澹台成德让手下先带着卧佛像回京都,顺便将他的手信带给永宁寺住持,巫支祁的像也已准备好,一切按着计划进行,银子立刻就能滚起来。
他和谢罗依换了一辆马车,再这么骑马他怕她会摔下去。
谢罗依身上一阵阵地发冷,干脆跑去澹台成德怀里取暖,晕晕沉沉地抱住他的腰,感觉他身子僵了僵,不过却不像往常那样推开自己了,反而轻轻环住了她,温暖滚滚而来,免不得心头冒出一丝丝的甜。
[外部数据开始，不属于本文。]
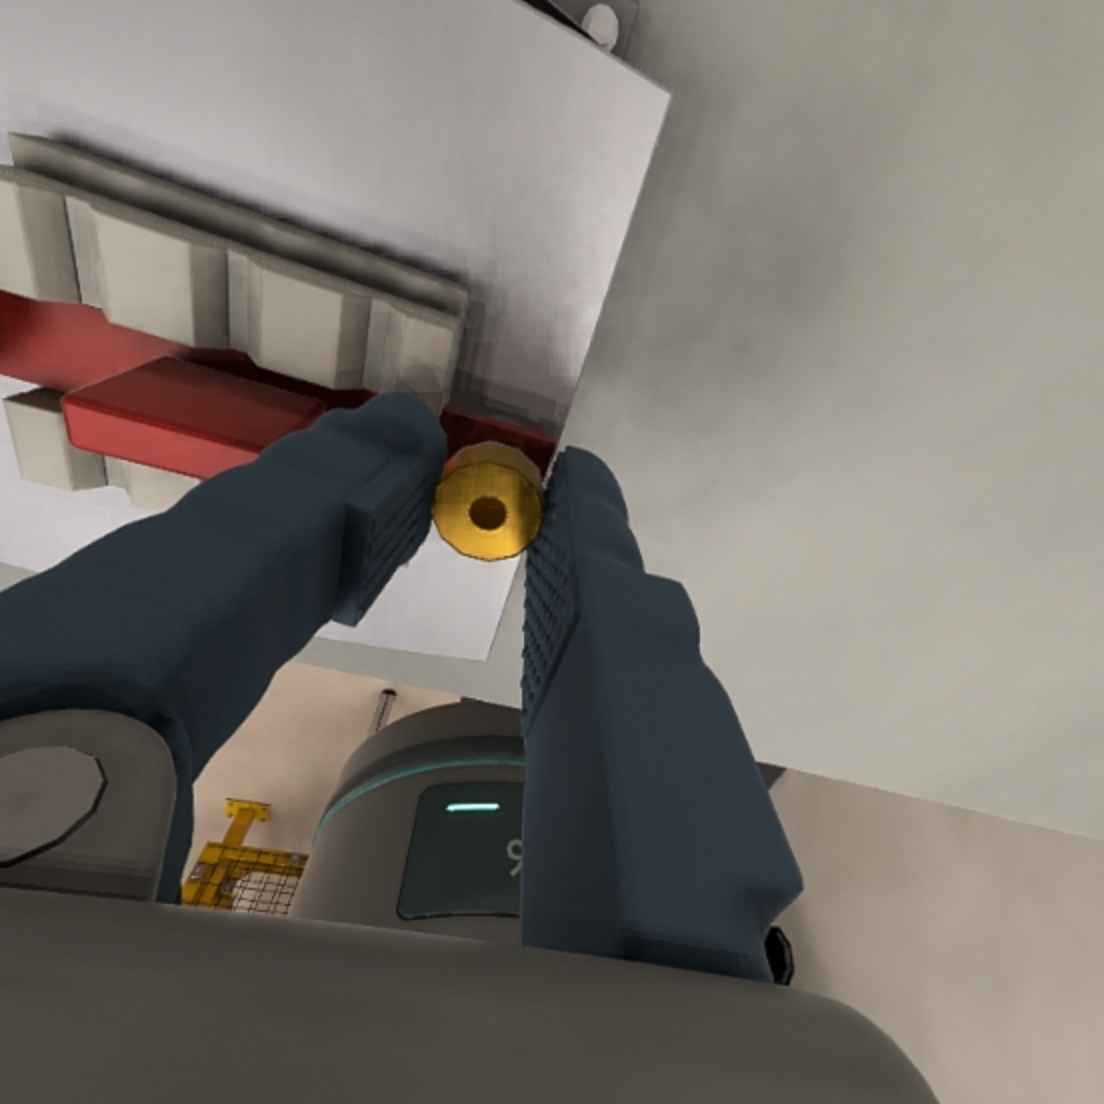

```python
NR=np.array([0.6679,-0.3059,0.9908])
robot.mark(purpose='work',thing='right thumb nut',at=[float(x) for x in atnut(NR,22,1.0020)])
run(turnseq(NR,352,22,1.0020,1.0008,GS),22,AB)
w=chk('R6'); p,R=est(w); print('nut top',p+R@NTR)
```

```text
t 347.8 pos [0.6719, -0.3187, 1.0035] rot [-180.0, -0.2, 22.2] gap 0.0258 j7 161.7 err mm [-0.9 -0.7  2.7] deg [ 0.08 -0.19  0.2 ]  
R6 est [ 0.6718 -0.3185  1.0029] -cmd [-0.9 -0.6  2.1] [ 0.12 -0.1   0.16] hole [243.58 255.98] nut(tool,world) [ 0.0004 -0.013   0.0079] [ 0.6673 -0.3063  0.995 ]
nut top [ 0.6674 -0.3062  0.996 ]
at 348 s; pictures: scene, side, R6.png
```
“你别把我送回去好吗?这样回去,我会被夫人关进祠堂等死的。”
“是啊,你和男人私奔几天几夜,不给你点教训我都为冯氏叫屈。”
她叹了口气:“你还真是胳膊肘往外拐啊,我沦落到如今这副惨样还不是拜你所赐,是你的牙太毒,你就是我的克星。”
“都这样了,话还这么多。”他将她揉进怀里,她身上烫得可怕,可身体却冷得直发抖。一遍遍地顺着她的长发,也不知道这样能不能让她少点痛苦。
明知道她是个危险的女人却还要将她带回府中,下颚顶着她滚烫的额头,澹台成德心想,她才是自己的克星吧。
将医官请进王府,医官说这是感染发炎了,剪开纱布,皮肉腐烂,让人不忍直视。
谢罗依惨兮兮地看着他道:“我这以后要留下一块疤了。”
“留疤是小事,再晚几天怕是连胳膊都难保了。”医官说话总是这么直接,好像留疤无足轻重。
谢罗依朝澹台成德挤挤眼睛,仿佛在说我可是为了救你差点变残废喽。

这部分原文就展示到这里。